My entire trip to Israel had been framed now, at the beginning and at its end, with the lingering mantra, at first playful and now haunting: “Titzalem oti.”

And what was going on in Gaza all that time? “Titzalem oti.”

For all the real emotion that was on display there, much of what went on in Gaza was a grand photo op.

And back home, when the press made it into New Orleans, there was one constant refrain from the Katrina survivors, everywhere there were the missing and missed: “Take my picture. Please!” Photos of the missing people, and their pets, suddenly turned up on news shows and Web sites. It was similar to the way the photos were posted downtown in New York after 9/11, or at DP camps following the Holocaust.

“Titzalem oti.”

This year Yad Vashem opened a new museum and a massive online database. A highlight of the museum is the Hall of Names, where the visitor stands suspended between two cones. Above is a display featuring 600 photographs of Holocaust victims, and their faces are reflected in the waters below. It is most moving to go from there right to the brightest and most photogenic sight in the entire world, a vista of the bustling hills of modern Jerusalem. The city itself appears to be crying out “Titzalem oti.”
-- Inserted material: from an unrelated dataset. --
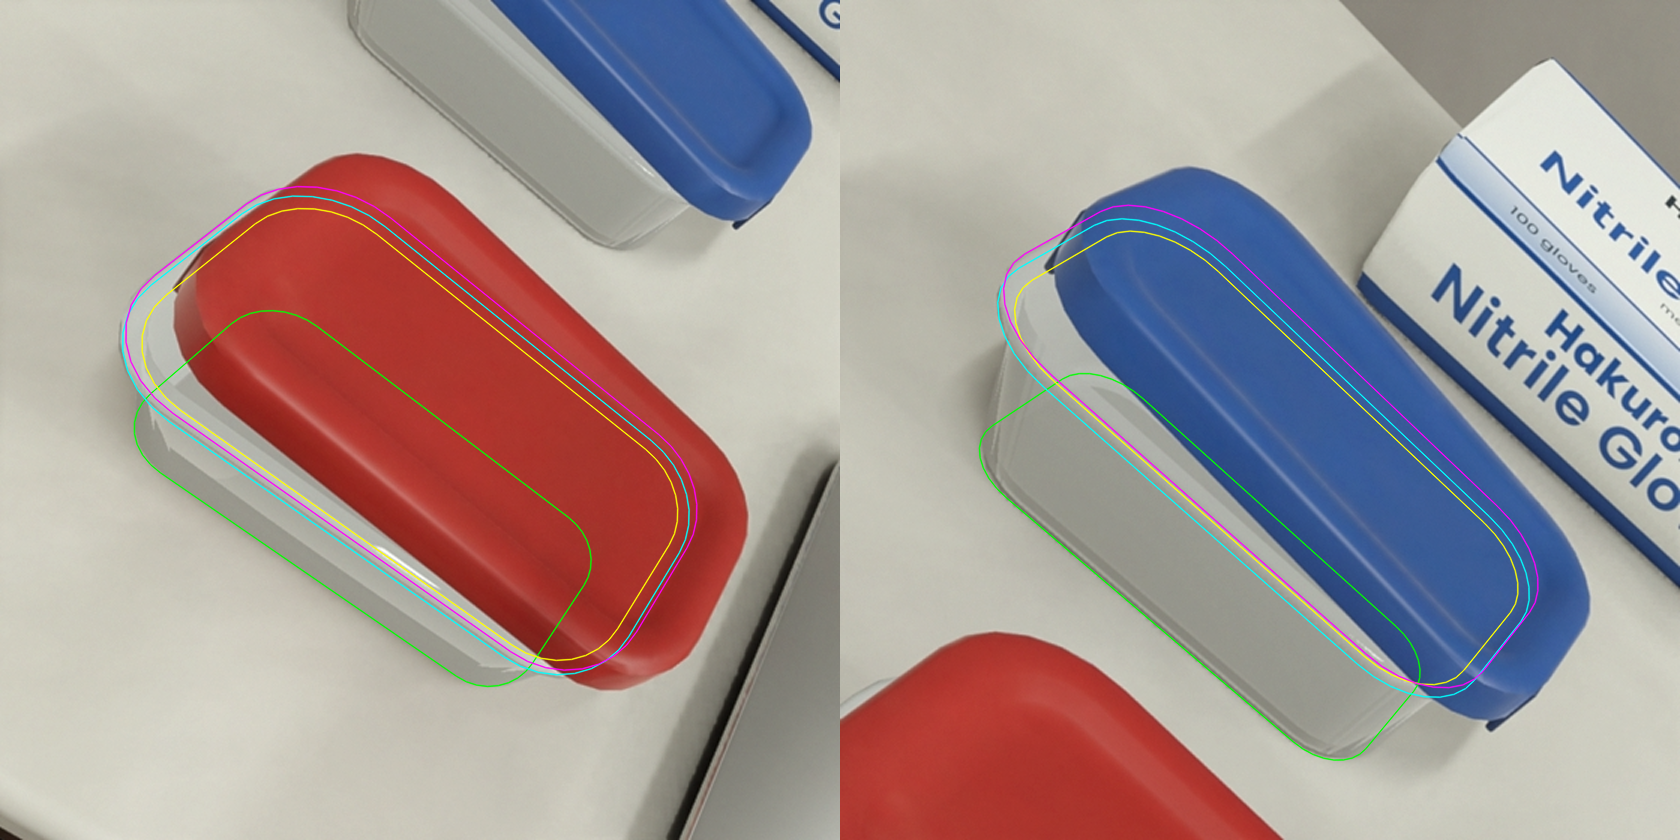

Three million names are now on the Yad Vashem online database, many of them with pictures. You can get lost in this site, name after name, photo after photo. On the home page is a quote from a young man named David Berger, who was shot in Vilna in July 1941 at the age of 19. Two years earlier his friend Elsa had made her way safely to Palestine. Berger corresponded with her, and in his last card he wrote, “I should like someone to remember that there once lived a person named David Berger.”
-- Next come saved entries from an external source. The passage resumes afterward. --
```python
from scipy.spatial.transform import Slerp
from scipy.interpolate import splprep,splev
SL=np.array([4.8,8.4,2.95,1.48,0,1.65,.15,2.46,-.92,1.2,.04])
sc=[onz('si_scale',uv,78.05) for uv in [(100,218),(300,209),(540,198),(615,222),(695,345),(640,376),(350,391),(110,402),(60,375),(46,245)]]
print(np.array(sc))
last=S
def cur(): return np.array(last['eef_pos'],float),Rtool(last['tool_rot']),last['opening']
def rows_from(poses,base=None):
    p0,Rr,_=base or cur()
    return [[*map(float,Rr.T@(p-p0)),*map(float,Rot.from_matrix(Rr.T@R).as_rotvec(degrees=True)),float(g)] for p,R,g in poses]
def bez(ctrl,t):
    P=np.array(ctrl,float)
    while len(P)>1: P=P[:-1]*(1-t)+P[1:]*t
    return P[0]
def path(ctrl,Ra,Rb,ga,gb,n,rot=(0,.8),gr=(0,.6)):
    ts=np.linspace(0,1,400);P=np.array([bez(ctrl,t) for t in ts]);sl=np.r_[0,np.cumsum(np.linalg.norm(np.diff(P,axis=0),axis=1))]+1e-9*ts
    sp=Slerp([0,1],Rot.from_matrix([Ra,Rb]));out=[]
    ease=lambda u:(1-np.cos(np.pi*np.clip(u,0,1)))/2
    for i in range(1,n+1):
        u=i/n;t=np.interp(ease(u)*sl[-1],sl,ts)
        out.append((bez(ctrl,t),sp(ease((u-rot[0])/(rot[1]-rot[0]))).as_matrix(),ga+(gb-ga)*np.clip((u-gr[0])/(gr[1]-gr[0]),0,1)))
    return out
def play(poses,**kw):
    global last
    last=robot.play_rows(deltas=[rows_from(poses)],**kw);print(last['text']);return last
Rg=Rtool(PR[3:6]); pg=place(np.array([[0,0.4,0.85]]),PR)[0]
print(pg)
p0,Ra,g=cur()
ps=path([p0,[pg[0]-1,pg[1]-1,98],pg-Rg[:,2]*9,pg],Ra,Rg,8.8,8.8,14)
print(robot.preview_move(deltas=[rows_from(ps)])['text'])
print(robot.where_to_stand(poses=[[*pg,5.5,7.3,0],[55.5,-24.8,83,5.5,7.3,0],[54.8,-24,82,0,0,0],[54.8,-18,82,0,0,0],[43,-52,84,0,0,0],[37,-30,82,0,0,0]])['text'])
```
The word “to photograph,” l’tzalem, contains within it the Hebrew word for image, tzelem. And the first chapter of Genesis, which we read this week, informs us that all human beings are created b’tzelem elohim, “in God’s image.”

So when we are asking “Titzalem oti,” we’re not merely asking to be photographed. We’re saying, “Imbue me with ‘tzelem’. See my face for what it really is — a reflection of the divine image. See what is eternal in me. Love me, with a Godlike love.”

In Psalm 118 we read Anani b’Merhavia, “God answered me in Merhavia.” Precisely.

For those Ethiopian children in Merhavia helped me to understand that that image in the tourist’s lens, the one just to the right of the Roman arch, is what we’ve been seeking all along. And if we focus on that face, and listen closely enough, we can hear God whispering: “Titzalem oti.” n

Rabbi Joshua Hammerman is spiritual leader of Temple Beth-El in Stamford, Conn.